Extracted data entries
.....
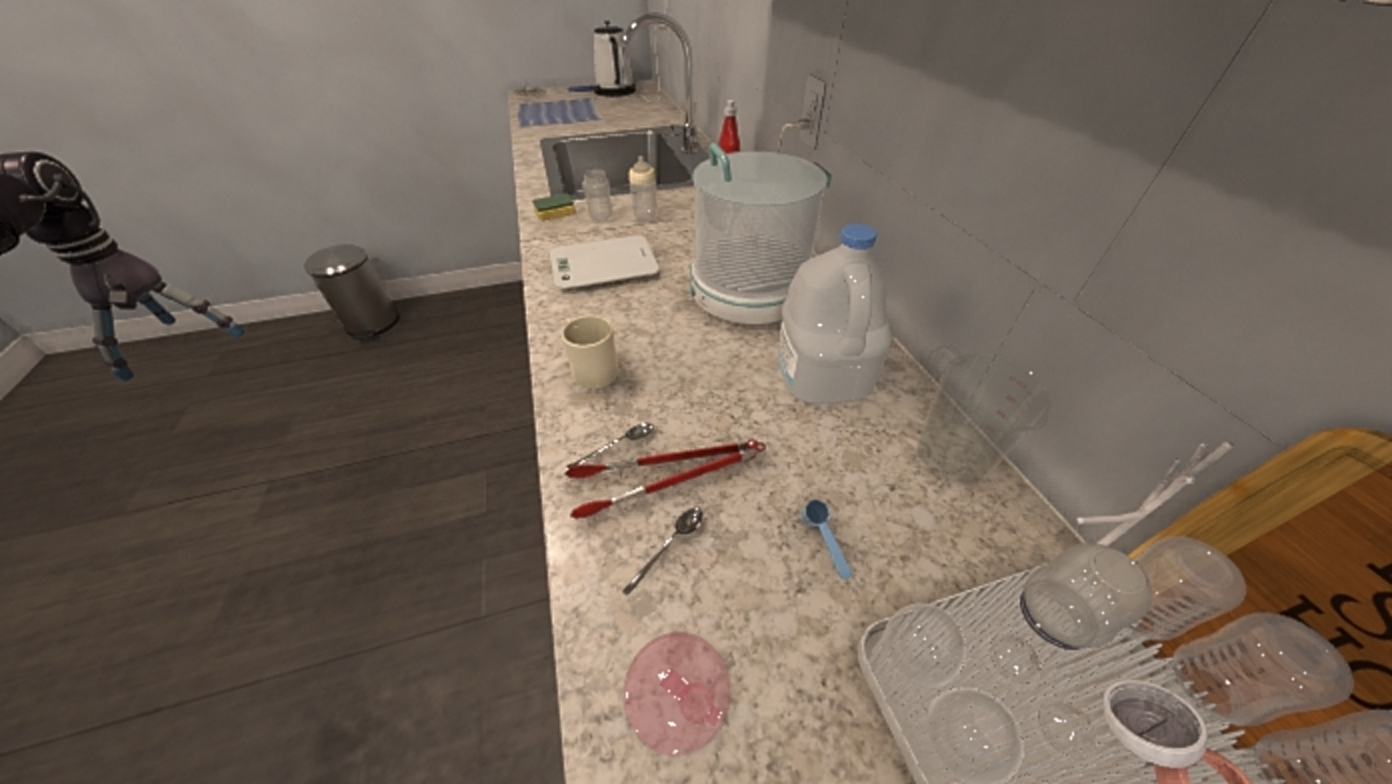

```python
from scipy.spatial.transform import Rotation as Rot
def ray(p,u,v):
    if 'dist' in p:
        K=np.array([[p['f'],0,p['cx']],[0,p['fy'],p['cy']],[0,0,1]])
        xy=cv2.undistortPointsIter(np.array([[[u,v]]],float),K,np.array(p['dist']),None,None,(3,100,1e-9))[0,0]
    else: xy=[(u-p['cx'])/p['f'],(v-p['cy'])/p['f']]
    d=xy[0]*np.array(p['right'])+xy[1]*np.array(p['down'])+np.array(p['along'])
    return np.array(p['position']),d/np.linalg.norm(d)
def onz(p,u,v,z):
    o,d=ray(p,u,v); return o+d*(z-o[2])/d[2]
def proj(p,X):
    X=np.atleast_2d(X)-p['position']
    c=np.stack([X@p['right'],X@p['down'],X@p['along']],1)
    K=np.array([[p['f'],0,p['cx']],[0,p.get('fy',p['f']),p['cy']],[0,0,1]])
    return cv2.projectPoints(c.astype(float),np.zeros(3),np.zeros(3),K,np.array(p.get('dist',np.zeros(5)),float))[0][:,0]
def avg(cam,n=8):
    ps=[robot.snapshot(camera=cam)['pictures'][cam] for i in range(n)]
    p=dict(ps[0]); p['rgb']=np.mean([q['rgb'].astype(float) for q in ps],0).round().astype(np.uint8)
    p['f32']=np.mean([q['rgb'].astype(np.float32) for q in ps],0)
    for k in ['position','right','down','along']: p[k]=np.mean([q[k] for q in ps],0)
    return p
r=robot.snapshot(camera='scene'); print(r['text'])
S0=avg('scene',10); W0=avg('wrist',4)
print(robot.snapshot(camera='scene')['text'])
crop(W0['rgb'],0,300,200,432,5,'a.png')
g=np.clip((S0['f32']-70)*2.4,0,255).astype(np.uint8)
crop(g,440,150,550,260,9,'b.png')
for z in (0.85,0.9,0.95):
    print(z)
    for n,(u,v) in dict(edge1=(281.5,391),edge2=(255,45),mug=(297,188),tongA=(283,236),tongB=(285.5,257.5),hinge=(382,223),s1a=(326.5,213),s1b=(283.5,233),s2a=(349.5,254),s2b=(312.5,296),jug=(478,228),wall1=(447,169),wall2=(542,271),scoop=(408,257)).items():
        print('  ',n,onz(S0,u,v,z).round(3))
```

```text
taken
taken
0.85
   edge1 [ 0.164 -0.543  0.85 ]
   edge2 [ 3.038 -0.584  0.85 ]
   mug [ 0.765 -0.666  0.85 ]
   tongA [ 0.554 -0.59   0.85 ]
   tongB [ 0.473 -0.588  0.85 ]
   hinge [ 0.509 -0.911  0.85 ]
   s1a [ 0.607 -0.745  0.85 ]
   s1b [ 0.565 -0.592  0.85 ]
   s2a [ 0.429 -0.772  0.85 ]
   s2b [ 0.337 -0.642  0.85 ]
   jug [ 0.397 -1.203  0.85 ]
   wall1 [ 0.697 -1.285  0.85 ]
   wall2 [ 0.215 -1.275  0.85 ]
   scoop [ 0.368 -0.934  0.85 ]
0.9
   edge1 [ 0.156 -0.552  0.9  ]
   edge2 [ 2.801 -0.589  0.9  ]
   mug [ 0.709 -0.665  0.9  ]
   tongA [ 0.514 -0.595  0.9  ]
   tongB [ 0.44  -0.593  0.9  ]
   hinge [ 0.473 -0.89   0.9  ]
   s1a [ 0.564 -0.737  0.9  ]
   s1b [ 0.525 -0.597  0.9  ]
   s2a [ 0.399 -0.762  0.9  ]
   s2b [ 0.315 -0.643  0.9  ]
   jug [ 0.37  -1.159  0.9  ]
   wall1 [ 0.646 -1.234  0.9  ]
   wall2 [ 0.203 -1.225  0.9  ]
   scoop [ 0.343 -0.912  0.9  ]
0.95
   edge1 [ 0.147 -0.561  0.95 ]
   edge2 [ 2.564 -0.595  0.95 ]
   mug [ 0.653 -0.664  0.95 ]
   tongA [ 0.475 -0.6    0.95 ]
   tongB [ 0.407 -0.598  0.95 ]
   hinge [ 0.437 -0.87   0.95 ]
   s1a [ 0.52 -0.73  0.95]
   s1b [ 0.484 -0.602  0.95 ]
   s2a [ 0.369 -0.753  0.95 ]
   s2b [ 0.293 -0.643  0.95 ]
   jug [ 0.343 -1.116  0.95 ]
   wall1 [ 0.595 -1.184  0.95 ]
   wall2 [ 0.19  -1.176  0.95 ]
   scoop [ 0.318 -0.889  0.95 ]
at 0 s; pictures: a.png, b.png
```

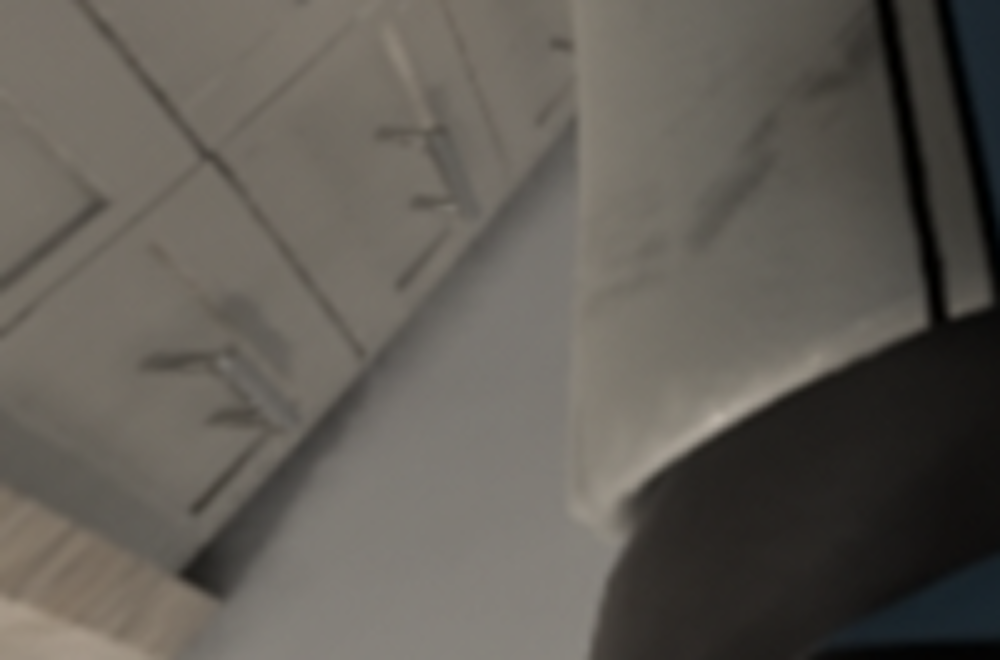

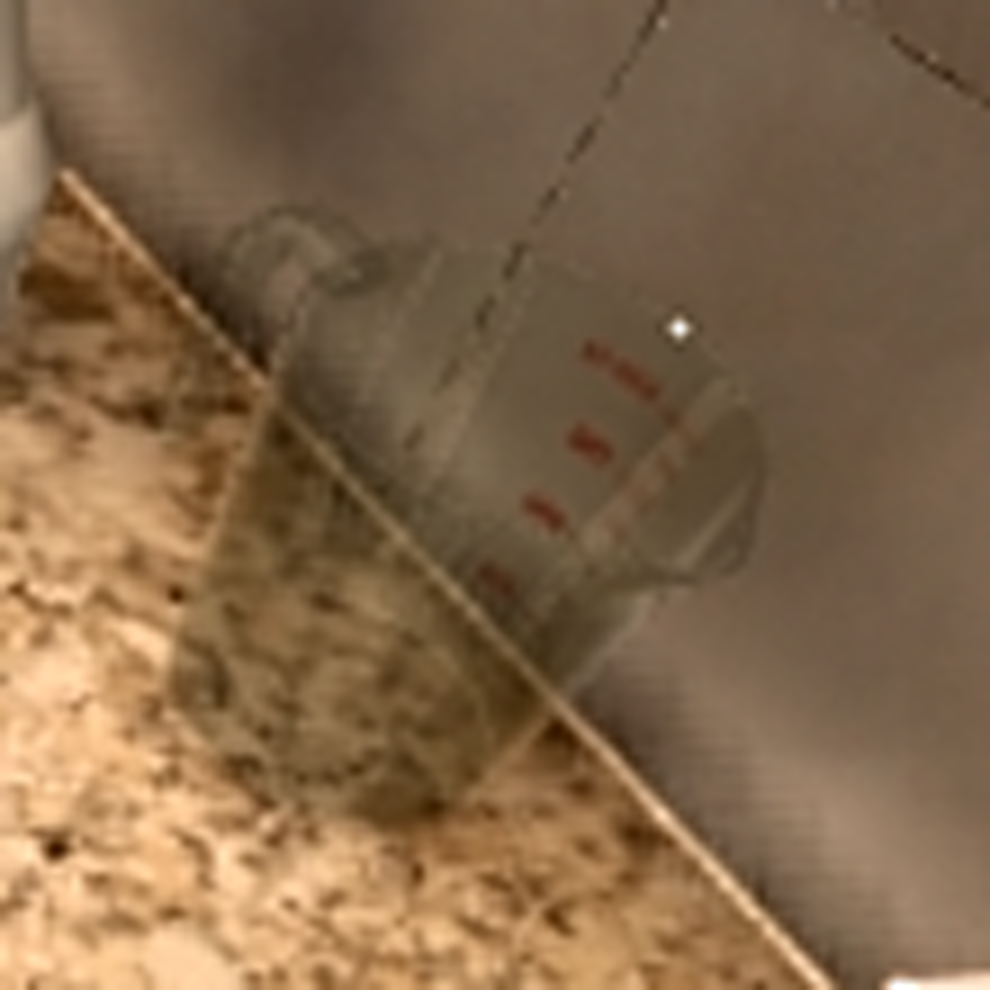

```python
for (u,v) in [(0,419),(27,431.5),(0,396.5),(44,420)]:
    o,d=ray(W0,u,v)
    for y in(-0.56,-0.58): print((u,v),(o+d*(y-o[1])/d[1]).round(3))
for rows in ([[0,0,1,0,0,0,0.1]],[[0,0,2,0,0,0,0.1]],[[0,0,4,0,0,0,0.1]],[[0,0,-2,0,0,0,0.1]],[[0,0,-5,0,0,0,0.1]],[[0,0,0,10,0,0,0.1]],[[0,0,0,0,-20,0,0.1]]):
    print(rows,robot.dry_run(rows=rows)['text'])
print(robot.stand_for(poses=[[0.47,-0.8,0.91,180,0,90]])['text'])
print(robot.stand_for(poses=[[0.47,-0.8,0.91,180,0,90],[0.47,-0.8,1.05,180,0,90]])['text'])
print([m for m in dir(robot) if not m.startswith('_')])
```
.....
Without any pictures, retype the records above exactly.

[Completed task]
```python
from scipy.spatial.transform import Rotation as Rot
def ray(p,u,v):
    if 'dist' in p:
        K=np.array([[p['f'],0,p['cx']],[0,p['fy'],p['cy']],[0,0,1]])
        xy=cv2.undistortPointsIter(np.array([[[u,v]]],float),K,np.array(p['dist']),None,None,(3,100,1e-9))[0,0]
    else: xy=[(u-p['cx'])/p['f'],(v-p['cy'])/p['f']]
    d=xy[0]*np.array(p['right'])+xy[1]*np.array(p['down'])+np.array(p['along'])
    return np.array(p['position']),d/np.linalg.norm(d)
def onz(p,u,v,z):
    o,d=ray(p,u,v); return o+d*(z-o[2])/d[2]
def proj(p,X):
    X=np.atleast_2d(X)-p['position']
    c=np.stack([X@p['right'],X@p['down'],X@p['along']],1)
    K=np.array([[p['f'],0,p['cx']],[0,p.get('fy',p['f']),p['cy']],[0,0,1]])
    return cv2.projectPoints(c.astype(float),np.zeros(3),np.zeros(3),K,np.array(p.get('dist',np.zeros(5)),float))[0][:,0]
def avg(cam,n=8):
    ps=[robot.snapshot(camera=cam)['pictures'][cam] for i in range(n)]
    p=dict(ps[0]); p['rgb']=np.mean([q['rgb'].astype(float) for q in ps],0).round().astype(np.uint8)
    p['f32']=np.mean([q['rgb'].astype(np.float32) for q in ps],0)
    for k in ['position','right','down','along']: p[k]=np.mean([q[k] for q in ps],0)
    return p
r=robot.snapshot(camera='scene'); print(r['text'])
S0=avg('scene',10); W0=avg('wrist',4)
print(robot.snapshot(camera='scene')['text'])
crop(W0['rgb'],0,300,200,432,5,'a.png')
g=np.clip((S0['f32']-70)*2.4,0,255).astype(np.uint8)
crop(g,440,150,550,260,9,'b.png')
for z in (0.85,0.9,0.95):
    print(z)
    for n,(u,v) in dict(edge1=(281.5,391),edge2=(255,45),mug=(297,188),tongA=(283,236),tongB=(285.5,257.5),hinge=(382,223),s1a=(326.5,213),s1b=(283.5,233),s2a=(349.5,254),s2b=(312.5,296),jug=(478,228),wall1=(447,169),wall2=(542,271),scoop=(408,257)).items():
        print('  ',n,onz(S0,u,v,z).round(3))
```

```text
taken
taken
0.85
   edge1 [ 0.164 -0.543  0.85 ]
   edge2 [ 3.038 -0.584  0.85 ]
   mug [ 0.765 -0.666  0.85 ]
   tongA [ 0.554 -0.59   0.85 ]
   tongB [ 0.473 -0.588  0.85 ]
   hinge [ 0.509 -0.911  0.85 ]
   s1a [ 0.607 -0.745  0.85 ]
   s1b [ 0.565 -0.592  0.85 ]
   s2a [ 0.429 -0.772  0.85 ]
   s2b [ 0.337 -0.642  0.85 ]
   jug [ 0.397 -1.203  0.85 ]
   wall1 [ 0.697 -1.285  0.85 ]
   wall2 [ 0.215 -1.275  0.85 ]
   scoop [ 0.368 -0.934  0.85 ]
0.9
   edge1 [ 0.156 -0.552  0.9  ]
   edge2 [ 2.801 -0.589  0.9  ]
   mug [ 0.709 -0.665  0.9  ]
   tongA [ 0.514 -0.595  0.9  ]
   tongB [ 0.44  -0.593  0.9  ]
   hinge [ 0.473 -0.89   0.9  ]
   s1a [ 0.564 -0.737  0.9  ]
   s1b [ 0.525 -0.597  0.9  ]
   s2a [ 0.399 -0.762  0.9  ]
   s2b [ 0.315 -0.643  0.9  ]
   jug [ 0.37  -1.159  0.9  ]
   wall1 [ 0.646 -1.234  0.9  ]
   wall2 [ 0.203 -1.225  0.9  ]
   scoop [ 0.343 -0.912  0.9  ]
0.95
   edge1 [ 0.147 -0.561  0.95 ]
   edge2 [ 2.564 -0.595  0.95 ]
   mug [ 0.653 -0.664  0.95 ]
   tongA [ 0.475 -0.6    0.95 ]
   tongB [ 0.407 -0.598  0.95 ]
   hinge [ 0.437 -0.87   0.95 ]
   s1a [ 0.52 -0.73  0.95]
   s1b [ 0.484 -0.602  0.95 ]
   s2a [ 0.369 -0.753  0.95 ]
   s2b [ 0.293 -0.643  0.95 ]
   jug [ 0.343 -1.116  0.95 ]
   wall1 [ 0.595 -1.184  0.95 ]
   wall2 [ 0.19  -1.176  0.95 ]
   scoop [ 0.318 -0.889  0.95 ]
at 0 s; pictures: a.png, b.png
```



```python
for (u,v) in [(0,419),(27,431.5),(0,396.5),(44,420)]:
    o,d=ray(W0,u,v)
    for y in(-0.56,-0.58): print((u,v),(o+d*(y-o[1])/d[1]).round(3))
for rows in ([[0,0,1,0,0,0,0.1]],[[0,0,2,0,0,0,0.1]],[[0,0,4,0,0,0,0.1]],[[0,0,-2,0,0,0,0.1]],[[0,0,-5,0,0,0,0.1]],[[0,0,0,10,0,0,0.1]],[[0,0,0,0,-20,0,0.1]]):
    print(rows,robot.dry_run(rows=rows)['text'])
print(robot.stand_for(poses=[[0.47,-0.8,0.91,180,0,90]])['text'])
print(robot.stand_for(poses=[[0.47,-0.8,0.91,180,0,90],[0.47,-0.8,1.05,180,0,90]])['text'])
print([m for m in dir(robot) if not m.startswith('_')])
```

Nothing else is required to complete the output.